Practical Considerations for Companies
CARB is moving rapidly to develop a formal regulatory proposal, as well as accompanying guidance and reporting templates for GHG emissions. With the trial court’s denial of a preliminary injunction, in-scope companies should prepare for California reporting compliance. CARB has actively enforced compliance with its existing Mandatory Reporting of Greenhouse Gas Emissions (MRR) program for large emitters, including assessing financial penalties for late or incomplete reporting in the tens or hundreds of thousands of dollars.
- Assess applicability with new definitions: US companies that cross the $500M revenue threshold should assess whether they and their subsidiaries are in scope using CARB’s updated definitions (noting that multiple subsidiaries may be in scope and subject to fees, even if electing consolidated reporting), and review CARB’s preliminary entity list when available.
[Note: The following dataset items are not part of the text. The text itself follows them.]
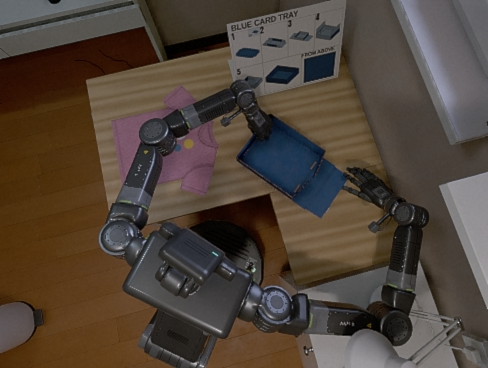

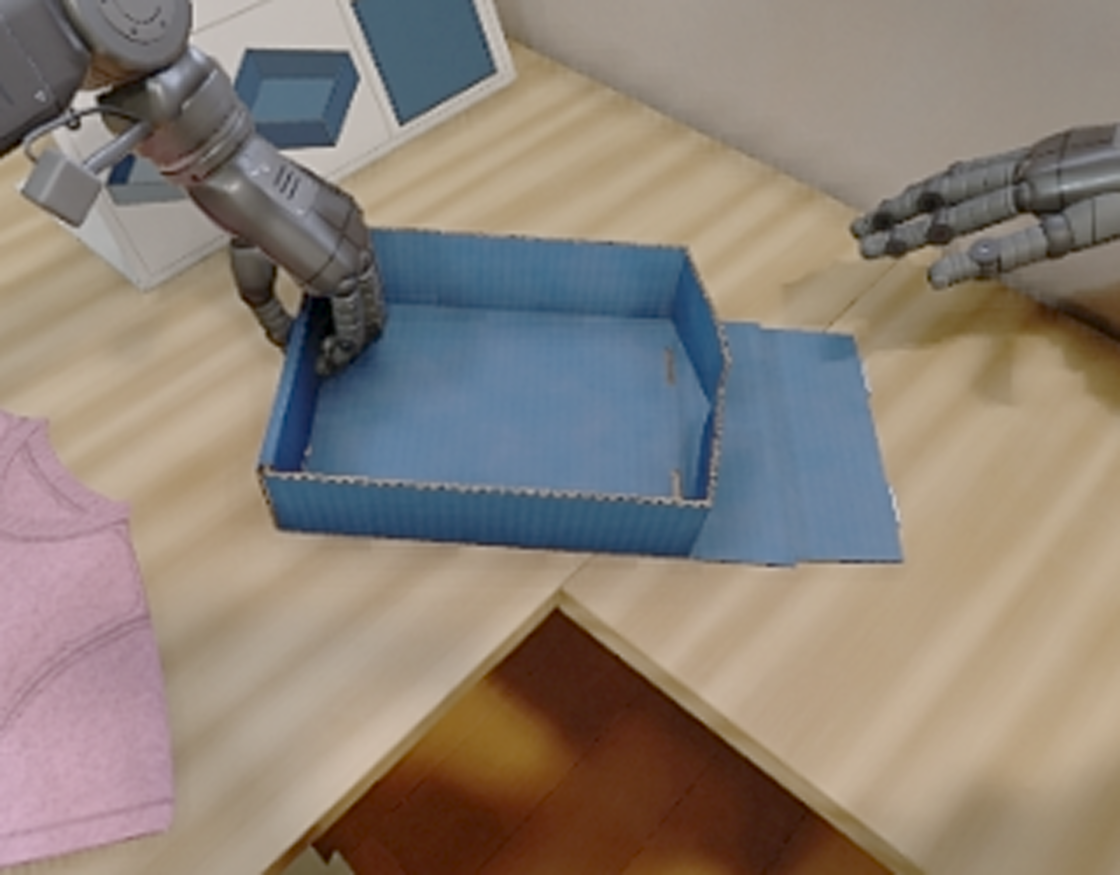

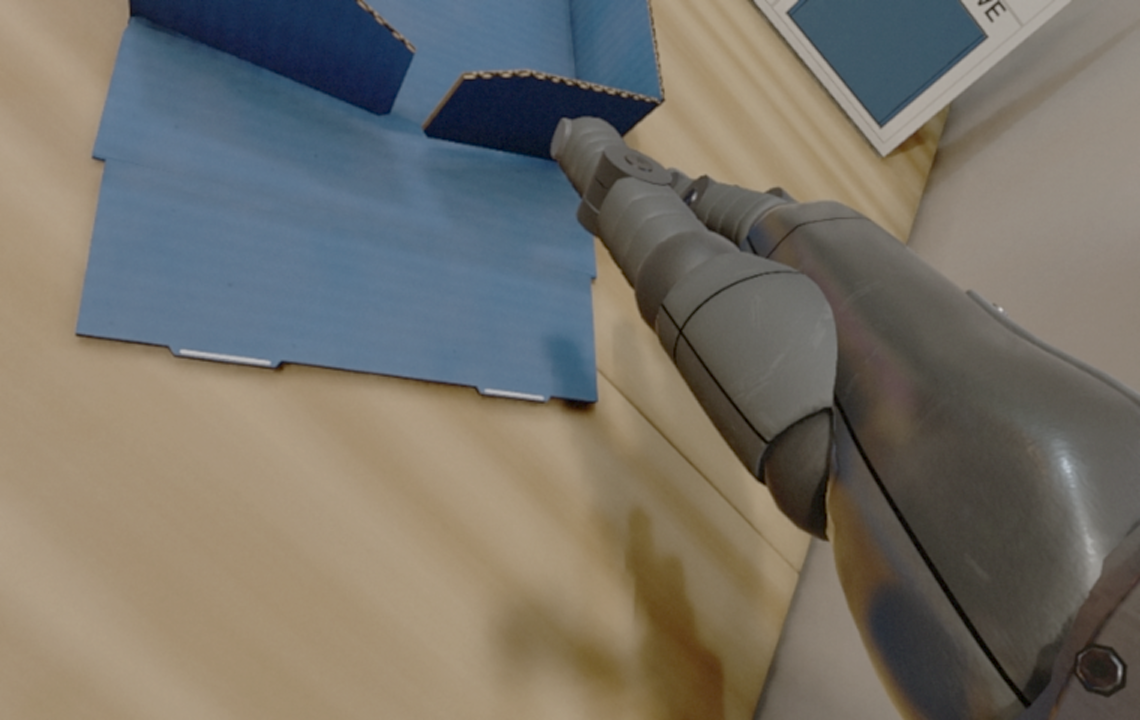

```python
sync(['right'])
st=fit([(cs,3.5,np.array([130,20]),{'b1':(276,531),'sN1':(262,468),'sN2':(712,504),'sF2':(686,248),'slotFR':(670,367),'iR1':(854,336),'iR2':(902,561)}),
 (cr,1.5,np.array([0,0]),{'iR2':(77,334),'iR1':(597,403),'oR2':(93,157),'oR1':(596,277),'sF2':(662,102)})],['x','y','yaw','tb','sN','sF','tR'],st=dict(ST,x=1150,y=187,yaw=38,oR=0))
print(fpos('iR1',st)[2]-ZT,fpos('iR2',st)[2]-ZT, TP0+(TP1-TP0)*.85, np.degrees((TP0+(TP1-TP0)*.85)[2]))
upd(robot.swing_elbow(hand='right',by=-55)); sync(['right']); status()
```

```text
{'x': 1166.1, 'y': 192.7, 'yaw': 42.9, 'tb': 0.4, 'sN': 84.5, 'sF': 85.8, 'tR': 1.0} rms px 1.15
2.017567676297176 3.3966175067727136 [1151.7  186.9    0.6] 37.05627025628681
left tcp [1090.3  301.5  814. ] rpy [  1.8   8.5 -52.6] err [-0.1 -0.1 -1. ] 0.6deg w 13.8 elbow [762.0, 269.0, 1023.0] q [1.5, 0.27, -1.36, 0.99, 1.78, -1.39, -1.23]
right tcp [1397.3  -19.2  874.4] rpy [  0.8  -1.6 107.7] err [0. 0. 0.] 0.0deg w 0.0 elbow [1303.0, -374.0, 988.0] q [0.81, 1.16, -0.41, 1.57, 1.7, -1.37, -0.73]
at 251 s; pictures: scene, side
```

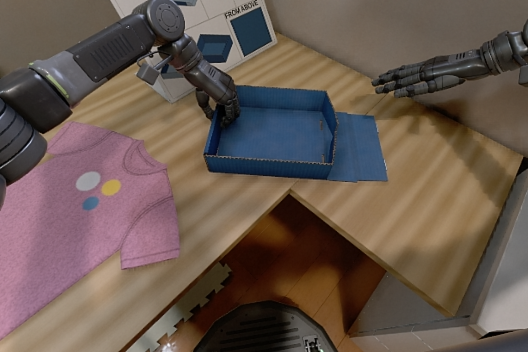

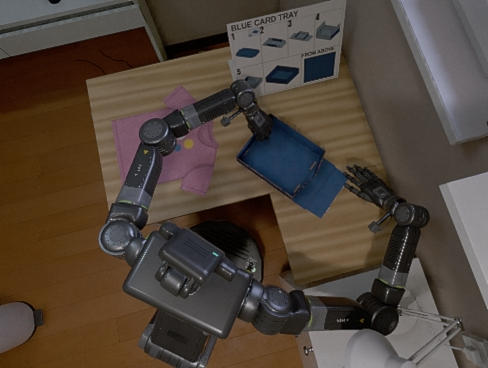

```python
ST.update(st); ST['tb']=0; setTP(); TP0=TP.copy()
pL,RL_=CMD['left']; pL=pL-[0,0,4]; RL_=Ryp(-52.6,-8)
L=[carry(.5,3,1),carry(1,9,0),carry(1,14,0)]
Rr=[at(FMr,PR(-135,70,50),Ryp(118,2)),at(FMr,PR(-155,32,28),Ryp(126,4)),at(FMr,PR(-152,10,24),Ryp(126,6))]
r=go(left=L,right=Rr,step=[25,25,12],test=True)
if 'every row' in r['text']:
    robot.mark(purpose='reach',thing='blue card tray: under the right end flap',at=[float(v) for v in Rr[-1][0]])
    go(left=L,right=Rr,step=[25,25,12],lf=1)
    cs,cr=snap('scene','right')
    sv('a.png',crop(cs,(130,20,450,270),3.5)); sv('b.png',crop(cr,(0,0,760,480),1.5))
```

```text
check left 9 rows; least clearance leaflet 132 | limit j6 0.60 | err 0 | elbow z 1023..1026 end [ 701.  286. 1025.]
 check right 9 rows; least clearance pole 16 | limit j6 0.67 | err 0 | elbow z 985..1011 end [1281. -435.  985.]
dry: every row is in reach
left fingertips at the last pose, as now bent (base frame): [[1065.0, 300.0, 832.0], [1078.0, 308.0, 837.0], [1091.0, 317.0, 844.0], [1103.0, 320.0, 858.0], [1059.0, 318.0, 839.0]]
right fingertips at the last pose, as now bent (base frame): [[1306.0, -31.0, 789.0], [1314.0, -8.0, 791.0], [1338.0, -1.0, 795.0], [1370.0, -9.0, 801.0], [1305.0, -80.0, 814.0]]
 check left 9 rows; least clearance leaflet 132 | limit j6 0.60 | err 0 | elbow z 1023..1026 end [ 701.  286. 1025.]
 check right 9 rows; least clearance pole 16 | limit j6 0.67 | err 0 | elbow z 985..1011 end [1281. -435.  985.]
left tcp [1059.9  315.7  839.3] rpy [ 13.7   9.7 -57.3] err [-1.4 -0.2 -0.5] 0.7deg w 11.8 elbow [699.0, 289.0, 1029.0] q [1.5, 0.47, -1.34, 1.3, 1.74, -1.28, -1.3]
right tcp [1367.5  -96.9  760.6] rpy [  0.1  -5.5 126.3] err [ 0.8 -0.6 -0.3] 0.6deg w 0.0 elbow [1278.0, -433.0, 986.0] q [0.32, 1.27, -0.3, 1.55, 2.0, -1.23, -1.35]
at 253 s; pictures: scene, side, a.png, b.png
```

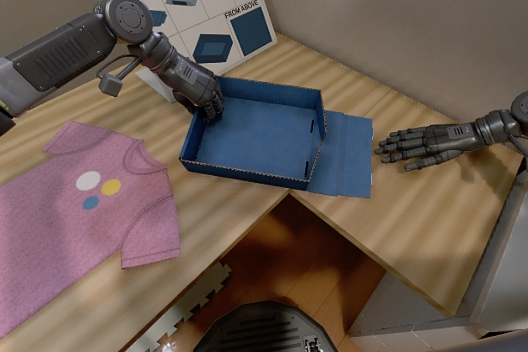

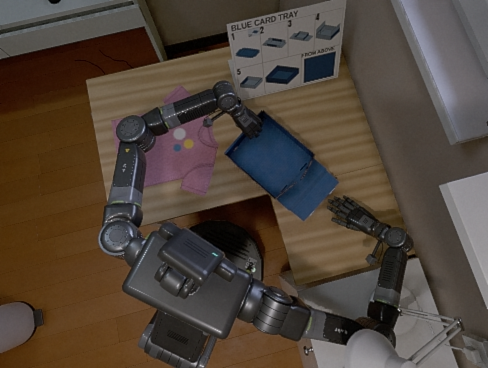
- Plan reporting approach for SB 261: Entities without an existing TCFD, IFRS or equivalent disclosure should conduct a gap analysis, choose a framework, and prepare to report on their climate-related governance, strategy, risk management practices, and metrics by January 1, 2026. Those with existing reporting under applicable standards should review it for compliance with CARB’s draft disclosure requirements, particularly the requirement to discuss any gaps.
- Engage with assurance providers for SB 253: Companies new to assured emissions will need to engage assurance providers. Those with existing assurance for Scope 1 and 2 emissions should confirm their arrangements will align with CARB’s proposals, including regarding independence and accreditation standards, and assess the internal timelines needed to meet a June 30, 2026 deadline to complete assurance and reporting.
- Coordinate with global reporting obligations: Global organizations subject to current or upcoming sustainability reporting requirements in multiple jurisdictions (e.g. UK, Europe, Mexico, Australia, Hong Kong, etc.) should aim for consistency in their reporting and seek efficiencies wherever possible.
- Engage with CARB: Companies should review CARB’s proposals and consider engaging with CARB’s regulatory process directly or through trade associations, as critical definitions and deadlines are being drafted rapidly.
- Build a record of good faith: Given the continuing regulatory uncertainty, companies should aim to build a record that demonstrates their efforts to comply, even if data or methodologies are still evolving.
[1] The Recommendations of the Task Force on Climate Related Financial Disclosures (TCFD) and the International Financial Reporting Standards Sustainability Disclosure Standards (IFRS), as issued by the International Sustainability Standards Board (ISSB). SB 261 also offers the option of using a report pursuant to requirements issued by any regulated exchange, national government, or other governmental entity, if “consistent” with TCFD.